Expectations are high for Apple's (AAPL -0.81%) iPhone 12. Wedbush analyst Daniel Ives claims the iPhone 12 will mark Apple's "most significant product cycle" since the iPhone 6 in 2014, while Cinda Securities expects the new lineup to hit 230 million to 240 million shipments in 2021, which would surpass the iPhone 6's 222.4 million shipments.

Support for 5G networks, which was missing from last year's iPhones, is expected to drive more upgrades as carriers promote their 5G plans. And a wider range of models at lower price points should amplify that growth.

Those rosy expectations lifted Apple's stock roughly 80% over the past 12 months and buoyed its top suppliers. One of those suppliers is Skyworks Solutions (SWKS -0.55%), a wireless chipmaker that generated 56% of its revenue from Apple in fiscal 2020 (which ended in October) -- up from 51% in 2019 and 47% in 2018. Does that high exposure to Apple make Skyworks a good play on the iPhone 12? 

The iPhone 12 Pro.

Image source: Apple.

What does Skyworks Solutions do?

Skyworks produces wireless chips for the mobile, automotive, home automation, wireless infrastructure, and industrial markets. It typically generates more revenue per connected device as network speeds increase.
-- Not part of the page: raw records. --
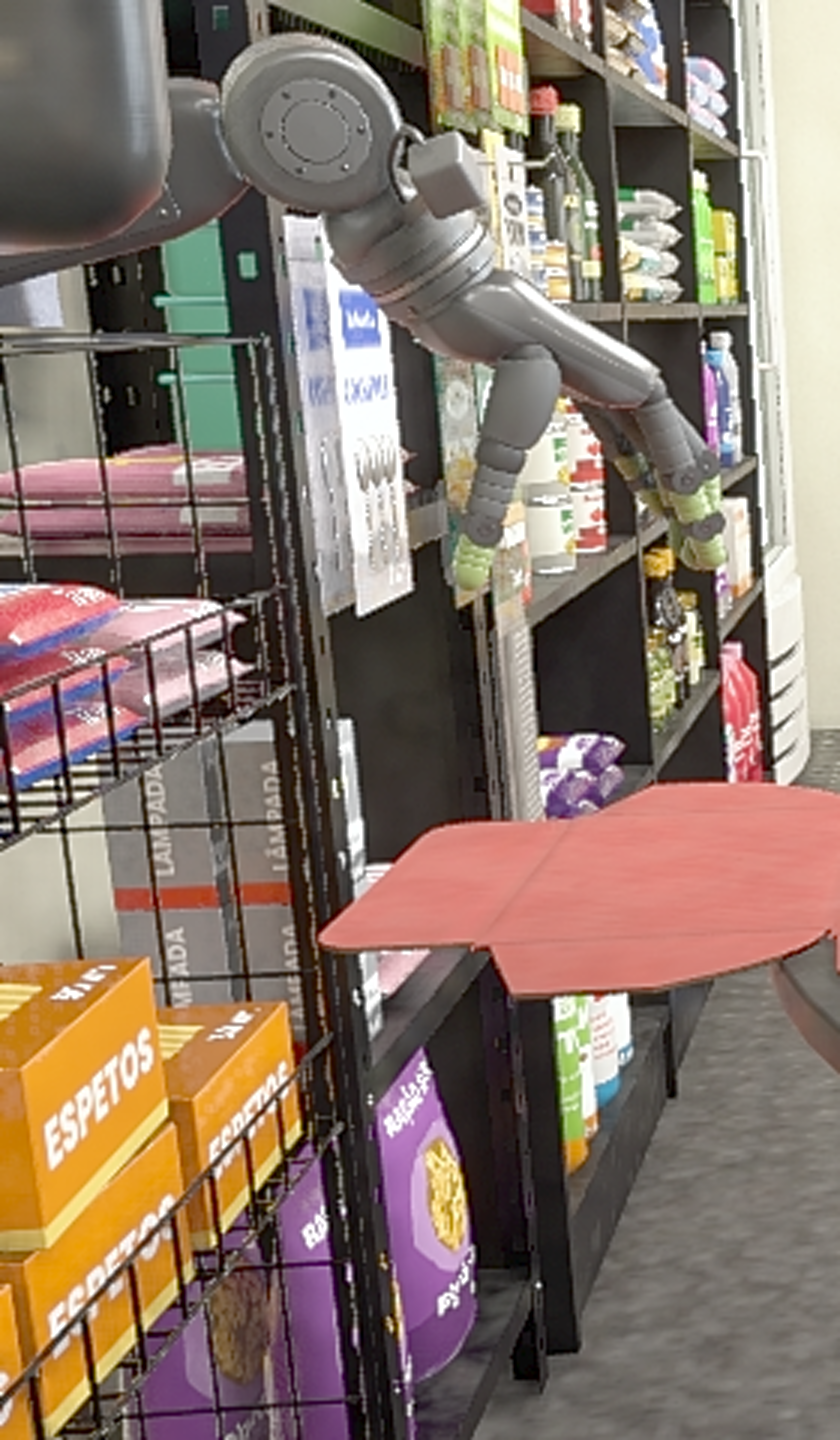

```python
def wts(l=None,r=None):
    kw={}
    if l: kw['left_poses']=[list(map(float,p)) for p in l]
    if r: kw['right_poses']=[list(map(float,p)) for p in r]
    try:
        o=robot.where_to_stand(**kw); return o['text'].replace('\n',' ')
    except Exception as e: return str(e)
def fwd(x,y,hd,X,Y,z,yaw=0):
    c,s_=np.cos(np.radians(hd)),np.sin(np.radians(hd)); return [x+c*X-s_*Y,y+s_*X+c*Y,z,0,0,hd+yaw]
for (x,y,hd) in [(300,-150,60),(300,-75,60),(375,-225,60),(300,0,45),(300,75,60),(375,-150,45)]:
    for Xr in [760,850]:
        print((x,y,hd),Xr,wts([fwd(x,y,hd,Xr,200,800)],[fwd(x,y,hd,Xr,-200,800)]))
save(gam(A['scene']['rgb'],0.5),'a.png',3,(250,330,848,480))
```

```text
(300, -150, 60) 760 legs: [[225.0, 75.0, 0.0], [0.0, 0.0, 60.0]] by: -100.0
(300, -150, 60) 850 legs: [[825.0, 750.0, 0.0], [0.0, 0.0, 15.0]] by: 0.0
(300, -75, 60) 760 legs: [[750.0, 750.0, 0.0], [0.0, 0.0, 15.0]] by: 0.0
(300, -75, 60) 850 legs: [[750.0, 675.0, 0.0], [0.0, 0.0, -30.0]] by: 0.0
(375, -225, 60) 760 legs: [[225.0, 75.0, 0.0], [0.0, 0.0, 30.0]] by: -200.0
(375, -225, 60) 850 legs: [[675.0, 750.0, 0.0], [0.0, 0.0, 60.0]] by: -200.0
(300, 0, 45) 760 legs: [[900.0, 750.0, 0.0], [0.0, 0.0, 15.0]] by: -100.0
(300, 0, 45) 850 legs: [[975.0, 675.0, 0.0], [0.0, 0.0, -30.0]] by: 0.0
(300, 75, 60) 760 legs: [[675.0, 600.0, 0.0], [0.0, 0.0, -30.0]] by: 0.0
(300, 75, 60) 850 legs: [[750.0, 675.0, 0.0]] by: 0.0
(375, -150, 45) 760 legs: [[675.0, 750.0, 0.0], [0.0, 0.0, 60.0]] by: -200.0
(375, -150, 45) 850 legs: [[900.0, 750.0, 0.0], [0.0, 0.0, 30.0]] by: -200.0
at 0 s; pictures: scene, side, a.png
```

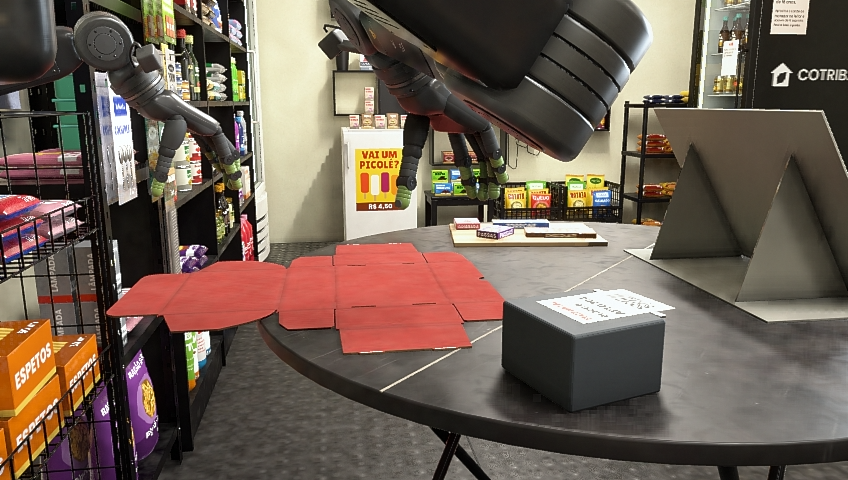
For example, Skyworks estimates that each 5G phone will require about $25 in front-end chips, up from $18 per 4G device, $8 per 3G device, and $3 per 2G device. Skyworks also benefits from the expansion of the Internet of Things (IoT) -- which links other devices like cars, drones, smart home appliances, industrial machines, and wearables -- to each other and the internet. Skyworks' long-term goal is to reduce its dependence on the maturing smartphone market and sell more wireless chips for other end markets.

In the past, Skyworks provided power amplifier modules (PAM), diversity receive (DRx) modules, and other types of chips for Apple's devices. In the iPhone 12, it bundles many of those chips together in its Sky5 RF (radio frequency) module, which also powers Samsung and Huawei's 5G phones.
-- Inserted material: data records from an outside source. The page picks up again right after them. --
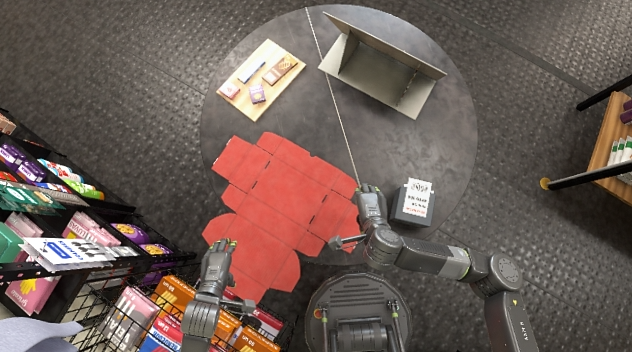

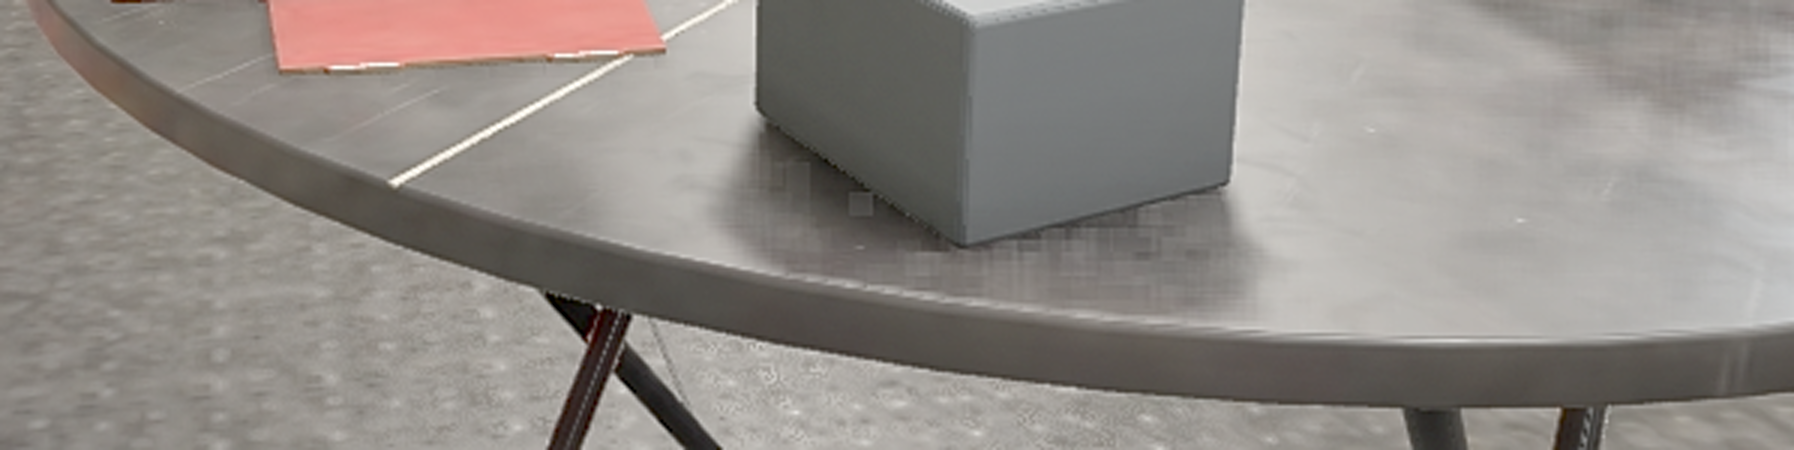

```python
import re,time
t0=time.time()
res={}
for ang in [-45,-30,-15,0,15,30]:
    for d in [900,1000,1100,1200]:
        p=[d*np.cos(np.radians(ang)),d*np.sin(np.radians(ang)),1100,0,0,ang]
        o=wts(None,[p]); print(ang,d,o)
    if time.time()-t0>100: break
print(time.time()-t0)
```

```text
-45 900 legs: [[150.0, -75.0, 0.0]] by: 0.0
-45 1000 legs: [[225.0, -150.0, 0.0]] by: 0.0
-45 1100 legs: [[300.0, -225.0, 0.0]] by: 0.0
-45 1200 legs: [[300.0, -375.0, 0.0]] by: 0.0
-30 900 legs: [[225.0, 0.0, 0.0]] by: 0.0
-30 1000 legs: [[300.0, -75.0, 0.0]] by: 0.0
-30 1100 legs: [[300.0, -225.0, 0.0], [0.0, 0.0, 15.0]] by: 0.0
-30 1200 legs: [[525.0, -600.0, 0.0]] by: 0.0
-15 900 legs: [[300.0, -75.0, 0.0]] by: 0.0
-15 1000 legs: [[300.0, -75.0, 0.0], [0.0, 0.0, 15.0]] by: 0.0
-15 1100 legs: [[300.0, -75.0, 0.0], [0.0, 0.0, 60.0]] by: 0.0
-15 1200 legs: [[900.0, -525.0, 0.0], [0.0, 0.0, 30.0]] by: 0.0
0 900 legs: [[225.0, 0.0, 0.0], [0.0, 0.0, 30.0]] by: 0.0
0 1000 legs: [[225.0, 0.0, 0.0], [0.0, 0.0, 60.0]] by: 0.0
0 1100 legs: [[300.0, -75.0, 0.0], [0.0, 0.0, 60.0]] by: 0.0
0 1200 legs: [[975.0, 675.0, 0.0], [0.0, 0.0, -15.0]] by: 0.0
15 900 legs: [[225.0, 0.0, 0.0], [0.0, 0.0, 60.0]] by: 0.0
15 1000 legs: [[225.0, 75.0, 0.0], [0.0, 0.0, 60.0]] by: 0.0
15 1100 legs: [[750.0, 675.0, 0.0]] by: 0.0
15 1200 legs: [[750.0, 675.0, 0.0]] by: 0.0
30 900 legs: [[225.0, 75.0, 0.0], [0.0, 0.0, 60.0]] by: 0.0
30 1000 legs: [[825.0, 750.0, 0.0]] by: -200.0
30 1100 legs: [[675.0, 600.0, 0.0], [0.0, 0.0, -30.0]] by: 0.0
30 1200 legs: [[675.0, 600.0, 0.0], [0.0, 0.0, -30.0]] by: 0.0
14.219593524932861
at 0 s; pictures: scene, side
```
How fast is Skyworks growing?

In fiscal 2019, Skyworks' revenue and adjusted earnings fell 13% and 15%, respectively, as sluggish smartphone sales, exacerbated by U.S. sanctions against Huawei, offset its stronger sales of IoT and analog chips.

A network of wireless connections across a city.

Image source: Getty Images.

In fiscal 2020, Skyworks' revenue dipped less than 1% to $3.38 billion, mainly due to its loss of Huawei's business (which accounted for 10% of its sales back in 2017 but dropped to about 3% by the fourth quarter of 2020) and disruptions from the COVID-19 pandemic.

As a result, Skyworks' adjusted gross margin contracted 40 basis points year over year to 50.2%, and its adjusted operating margin dropped 80 basis points to 33.7%. Its adjusted earnings dipped less than 1% as buybacks partly offset its 3% decline in net income.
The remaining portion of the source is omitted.